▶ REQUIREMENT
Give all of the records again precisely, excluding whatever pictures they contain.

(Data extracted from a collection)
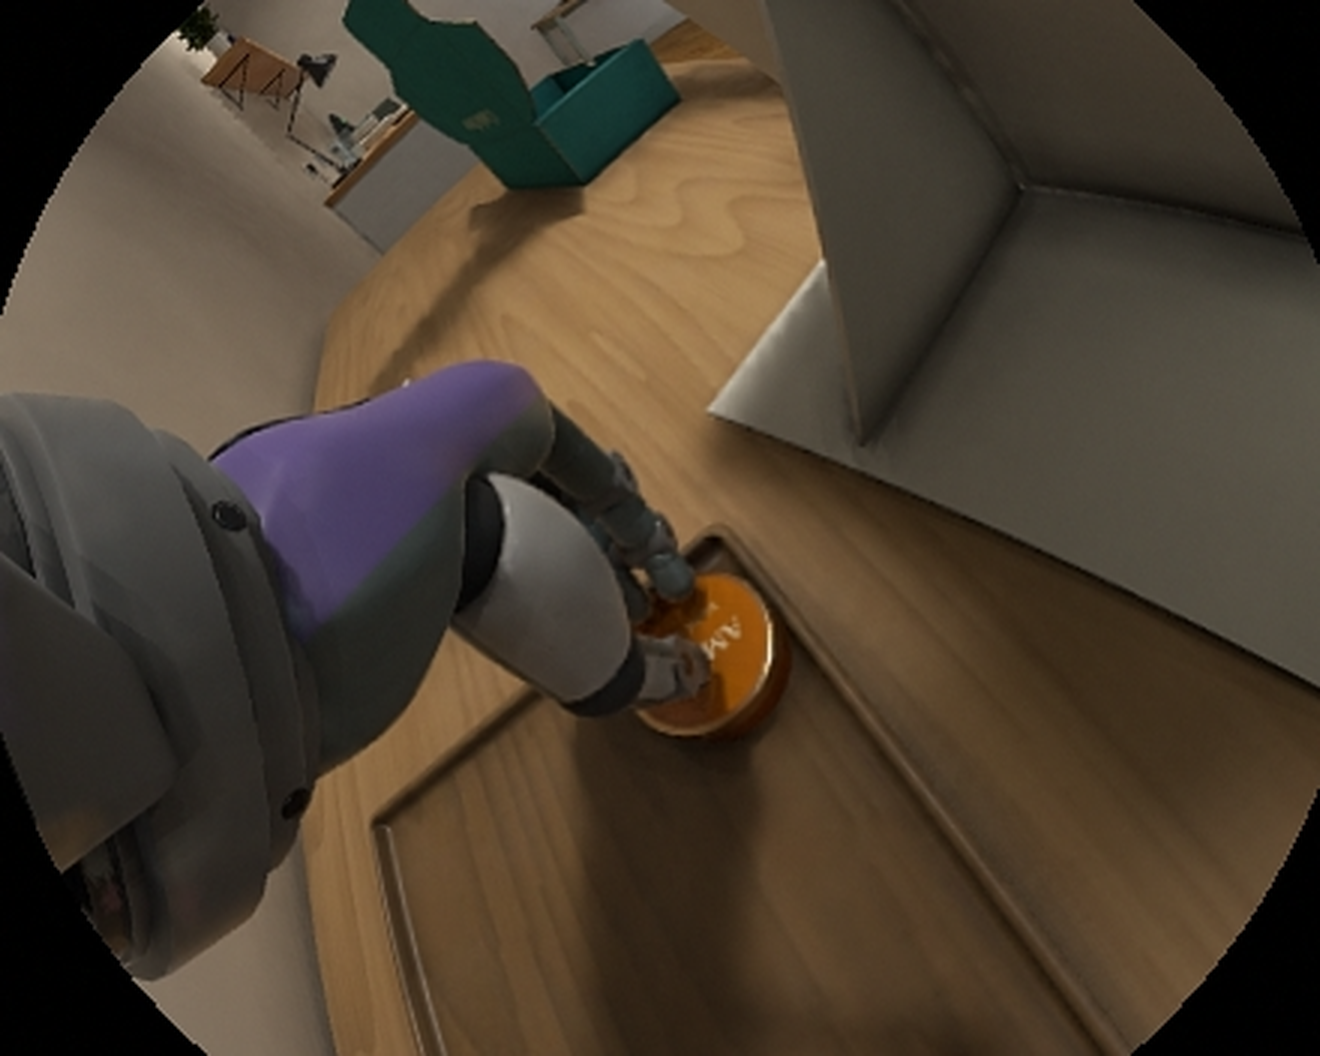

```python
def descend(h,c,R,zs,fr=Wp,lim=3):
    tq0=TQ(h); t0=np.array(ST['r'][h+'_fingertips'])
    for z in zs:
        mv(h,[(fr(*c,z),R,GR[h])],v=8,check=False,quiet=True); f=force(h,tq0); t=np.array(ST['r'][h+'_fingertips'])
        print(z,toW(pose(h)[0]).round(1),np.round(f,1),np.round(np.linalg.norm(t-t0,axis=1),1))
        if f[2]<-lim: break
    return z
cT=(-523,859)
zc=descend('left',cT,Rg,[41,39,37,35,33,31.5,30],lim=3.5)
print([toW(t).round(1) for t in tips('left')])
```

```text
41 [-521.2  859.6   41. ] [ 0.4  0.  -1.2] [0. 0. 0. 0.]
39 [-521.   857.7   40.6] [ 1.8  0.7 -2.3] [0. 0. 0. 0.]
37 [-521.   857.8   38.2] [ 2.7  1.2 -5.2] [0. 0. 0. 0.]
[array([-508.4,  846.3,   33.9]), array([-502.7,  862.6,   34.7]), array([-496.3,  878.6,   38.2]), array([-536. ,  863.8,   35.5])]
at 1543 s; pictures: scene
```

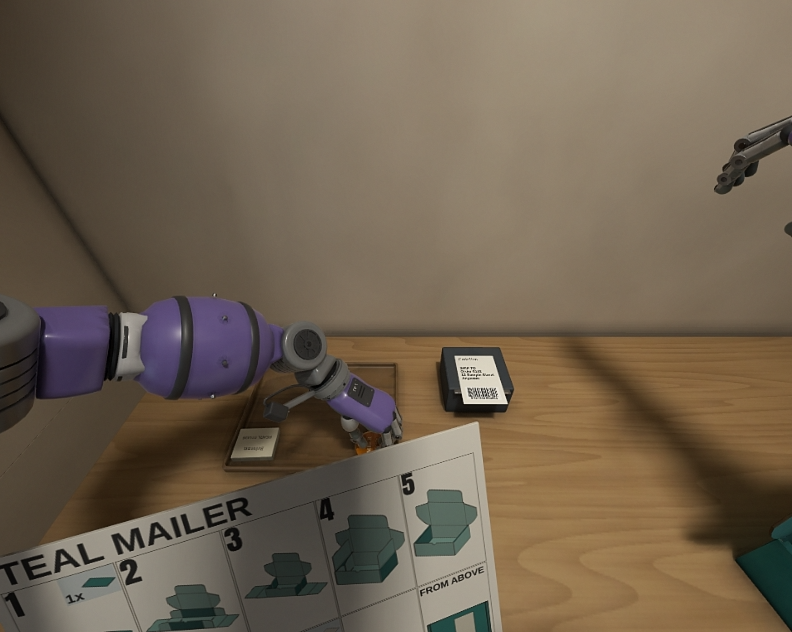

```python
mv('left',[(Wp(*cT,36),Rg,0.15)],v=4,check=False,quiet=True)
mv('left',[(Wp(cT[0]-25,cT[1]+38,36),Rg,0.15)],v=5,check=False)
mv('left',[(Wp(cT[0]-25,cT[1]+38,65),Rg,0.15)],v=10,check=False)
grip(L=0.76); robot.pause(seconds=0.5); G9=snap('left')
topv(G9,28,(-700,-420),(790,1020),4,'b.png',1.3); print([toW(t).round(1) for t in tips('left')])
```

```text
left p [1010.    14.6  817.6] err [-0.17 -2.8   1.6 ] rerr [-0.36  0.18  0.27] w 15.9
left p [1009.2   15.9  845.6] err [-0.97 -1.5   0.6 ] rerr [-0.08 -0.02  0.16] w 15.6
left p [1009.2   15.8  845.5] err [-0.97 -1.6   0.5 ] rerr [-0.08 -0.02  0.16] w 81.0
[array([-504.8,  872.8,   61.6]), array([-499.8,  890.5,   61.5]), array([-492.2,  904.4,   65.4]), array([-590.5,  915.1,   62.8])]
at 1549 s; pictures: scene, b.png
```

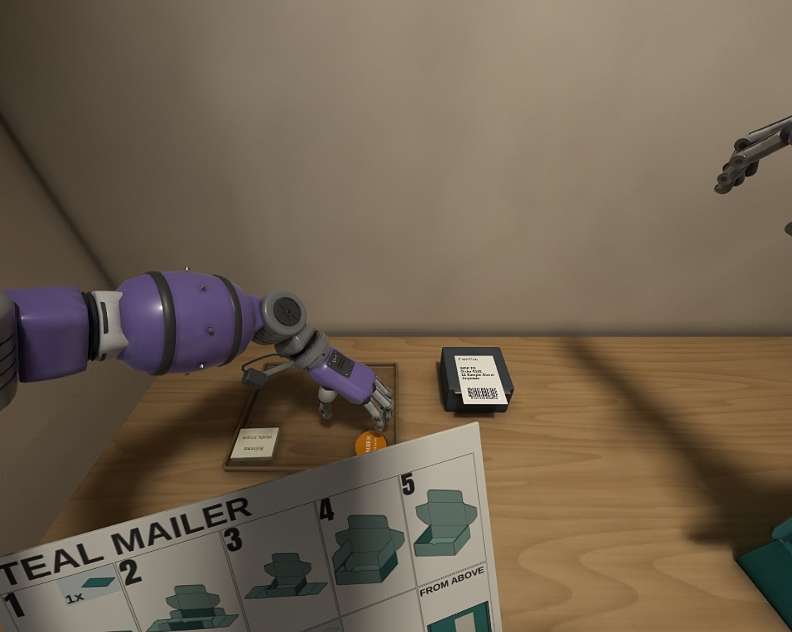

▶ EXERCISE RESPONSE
```python
def descend(h,c,R,zs,fr=Wp,lim=3):
    tq0=TQ(h); t0=np.array(ST['r'][h+'_fingertips'])
    for z in zs:
        mv(h,[(fr(*c,z),R,GR[h])],v=8,check=False,quiet=True); f=force(h,tq0); t=np.array(ST['r'][h+'_fingertips'])
        print(z,toW(pose(h)[0]).round(1),np.round(f,1),np.round(np.linalg.norm(t-t0,axis=1),1))
        if f[2]<-lim: break
    return z
cT=(-523,859)
zc=descend('left',cT,Rg,[41,39,37,35,33,31.5,30],lim=3.5)
print([toW(t).round(1) for t in tips('left')])
```

```text
41 [-521.2  859.6   41. ] [ 0.4  0.  -1.2] [0. 0. 0. 0.]
39 [-521.   857.7   40.6] [ 1.8  0.7 -2.3] [0. 0. 0. 0.]
37 [-521.   857.8   38.2] [ 2.7  1.2 -5.2] [0. 0. 0. 0.]
[array([-508.4,  846.3,   33.9]), array([-502.7,  862.6,   34.7]), array([-496.3,  878.6,   38.2]), array([-536. ,  863.8,   35.5])]
at 1543 s; pictures: scene
```


```python
mv('left',[(Wp(*cT,36),Rg,0.15)],v=4,check=False,quiet=True)
mv('left',[(Wp(cT[0]-25,cT[1]+38,36),Rg,0.15)],v=5,check=False)
mv('left',[(Wp(cT[0]-25,cT[1]+38,65),Rg,0.15)],v=10,check=False)
grip(L=0.76); robot.pause(seconds=0.5); G9=snap('left')
topv(G9,28,(-700,-420),(790,1020),4,'b.png',1.3); print([toW(t).round(1) for t in tips('left')])
```

```text
left p [1010.    14.6  817.6] err [-0.17 -2.8   1.6 ] rerr [-0.36  0.18  0.27] w 15.9
left p [1009.2   15.9  845.6] err [-0.97 -1.5   0.6 ] rerr [-0.08 -0.02  0.16] w 15.6
left p [1009.2   15.8  845.5] err [-0.97 -1.6   0.5 ] rerr [-0.08 -0.02  0.16] w 81.0
[array([-504.8,  872.8,   61.6]), array([-499.8,  890.5,   61.5]), array([-492.2,  904.4,   65.4]), array([-590.5,  915.1,   62.8])]
at 1549 s; pictures: scene, b.png
```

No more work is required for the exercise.